Would this be the correct approach to finding $n$ if I want the sample mean to be less than $5.7$ with a probability of $95\%$? ( Given $X \sim \mathcal{N}(\mu=6,\,\sigma^{2}=0.3^{2})$ )
$Pr(\bar{X}<5.7)=0.95$
$Pr\left(z<\frac{5.7-6}{0.3/\sqrt{n}}\right)=0.95$
$\frac{5.7-6}{0.3/\sqrt{n}}=1.65$
Thank you.
I think you have it backwards. If the population mean is $\mu = 6,$ then it will be difficult for the mean of a large-ish sample to be less than $5.7.$ In your formulation it will require a negative z-value to match the negative quantity $\frac{5.7-6}{0.3/\sqrt{n}}.$
If you want the sample mean of $n$ observations to be more than 5.7 about 95% of the time, then you have $-1.645 = \frac{5.7-6}{0.3/\sqrt{n}}.$ And, solving for $n$ we get $n \approx 1.645^2 = 2.7055,$ so $n =3$ observations should suffice.

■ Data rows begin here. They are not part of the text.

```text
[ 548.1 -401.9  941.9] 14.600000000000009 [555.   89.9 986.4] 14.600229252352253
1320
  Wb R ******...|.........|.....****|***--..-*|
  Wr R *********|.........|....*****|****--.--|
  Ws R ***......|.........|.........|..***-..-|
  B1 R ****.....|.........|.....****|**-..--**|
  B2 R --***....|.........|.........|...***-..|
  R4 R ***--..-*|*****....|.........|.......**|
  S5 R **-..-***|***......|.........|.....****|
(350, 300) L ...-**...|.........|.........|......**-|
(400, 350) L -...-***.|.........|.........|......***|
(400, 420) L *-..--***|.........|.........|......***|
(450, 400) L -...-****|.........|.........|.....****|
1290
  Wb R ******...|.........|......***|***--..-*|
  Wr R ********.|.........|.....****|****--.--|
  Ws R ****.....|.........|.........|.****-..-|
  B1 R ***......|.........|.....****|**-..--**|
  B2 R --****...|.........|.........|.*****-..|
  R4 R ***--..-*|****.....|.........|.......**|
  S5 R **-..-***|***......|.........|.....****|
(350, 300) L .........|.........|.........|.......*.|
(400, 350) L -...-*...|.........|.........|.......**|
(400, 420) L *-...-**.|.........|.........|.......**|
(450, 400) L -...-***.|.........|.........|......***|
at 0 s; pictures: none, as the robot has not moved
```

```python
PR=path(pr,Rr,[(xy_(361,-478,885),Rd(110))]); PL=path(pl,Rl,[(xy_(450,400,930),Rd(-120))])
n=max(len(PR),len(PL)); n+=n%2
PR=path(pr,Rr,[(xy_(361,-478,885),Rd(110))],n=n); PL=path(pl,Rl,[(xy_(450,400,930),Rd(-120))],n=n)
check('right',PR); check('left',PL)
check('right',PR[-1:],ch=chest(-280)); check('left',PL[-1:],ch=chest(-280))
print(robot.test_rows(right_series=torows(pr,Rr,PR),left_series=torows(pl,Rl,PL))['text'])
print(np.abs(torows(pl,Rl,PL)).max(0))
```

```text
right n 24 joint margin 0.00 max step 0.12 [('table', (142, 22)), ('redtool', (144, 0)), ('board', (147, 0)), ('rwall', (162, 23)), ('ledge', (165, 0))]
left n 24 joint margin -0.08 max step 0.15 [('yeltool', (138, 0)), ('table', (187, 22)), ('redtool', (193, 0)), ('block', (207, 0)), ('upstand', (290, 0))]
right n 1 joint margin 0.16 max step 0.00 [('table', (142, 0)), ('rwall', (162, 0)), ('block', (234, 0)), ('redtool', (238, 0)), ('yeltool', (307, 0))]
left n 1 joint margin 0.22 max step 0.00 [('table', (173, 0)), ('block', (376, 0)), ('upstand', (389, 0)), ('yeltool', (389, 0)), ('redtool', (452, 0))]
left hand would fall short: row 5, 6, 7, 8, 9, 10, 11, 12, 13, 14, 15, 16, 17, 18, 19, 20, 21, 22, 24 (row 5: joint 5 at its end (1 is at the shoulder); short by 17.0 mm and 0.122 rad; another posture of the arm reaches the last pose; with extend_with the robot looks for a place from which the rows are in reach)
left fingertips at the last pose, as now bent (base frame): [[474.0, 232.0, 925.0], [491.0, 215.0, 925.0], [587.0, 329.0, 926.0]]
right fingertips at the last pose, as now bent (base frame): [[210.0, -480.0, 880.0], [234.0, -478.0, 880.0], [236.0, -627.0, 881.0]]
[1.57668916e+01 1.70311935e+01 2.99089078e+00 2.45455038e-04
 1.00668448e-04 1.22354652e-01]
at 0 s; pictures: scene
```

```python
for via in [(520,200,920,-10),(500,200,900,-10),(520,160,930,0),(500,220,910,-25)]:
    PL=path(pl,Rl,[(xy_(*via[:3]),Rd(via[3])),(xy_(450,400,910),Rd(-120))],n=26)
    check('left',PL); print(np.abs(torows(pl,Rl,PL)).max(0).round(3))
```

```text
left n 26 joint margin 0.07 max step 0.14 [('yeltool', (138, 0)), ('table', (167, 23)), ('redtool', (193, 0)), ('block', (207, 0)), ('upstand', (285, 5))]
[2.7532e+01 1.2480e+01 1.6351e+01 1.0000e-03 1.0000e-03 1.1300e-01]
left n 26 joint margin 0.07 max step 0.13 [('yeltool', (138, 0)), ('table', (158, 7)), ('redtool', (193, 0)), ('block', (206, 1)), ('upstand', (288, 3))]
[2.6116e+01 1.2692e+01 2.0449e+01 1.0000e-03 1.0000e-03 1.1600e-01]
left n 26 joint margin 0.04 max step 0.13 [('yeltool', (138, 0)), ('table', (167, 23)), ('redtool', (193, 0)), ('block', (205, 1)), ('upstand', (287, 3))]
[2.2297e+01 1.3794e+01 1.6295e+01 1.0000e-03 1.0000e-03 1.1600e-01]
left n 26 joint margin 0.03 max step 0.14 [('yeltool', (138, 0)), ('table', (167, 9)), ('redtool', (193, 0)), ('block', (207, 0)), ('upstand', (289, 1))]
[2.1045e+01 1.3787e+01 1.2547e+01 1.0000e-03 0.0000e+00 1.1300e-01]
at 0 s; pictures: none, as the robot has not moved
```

Note: In case you are still having trouble with the intuition of this, here is a simulation in R statistical software with $m = 10^6$ samples of size $n,$ one sample of size $n = 3$ on each row of the matrix. Of the one million sample averages
asimulated in this way, almost 96% exceeded $5.7.$ (Being slightly fussier about the simulation result, the expected proportion of averages exceeding $5.7$ is about $0.95807 \pm 0.00040.$)In the figure below the histogram shows the simulated sample means, the curve is the density function of $\mathsf{Norm}(\mu=6, \sigma = .3/\sqrt{3}),$ and the area under the density curve to the right of the vertical dotted line is about 0.958.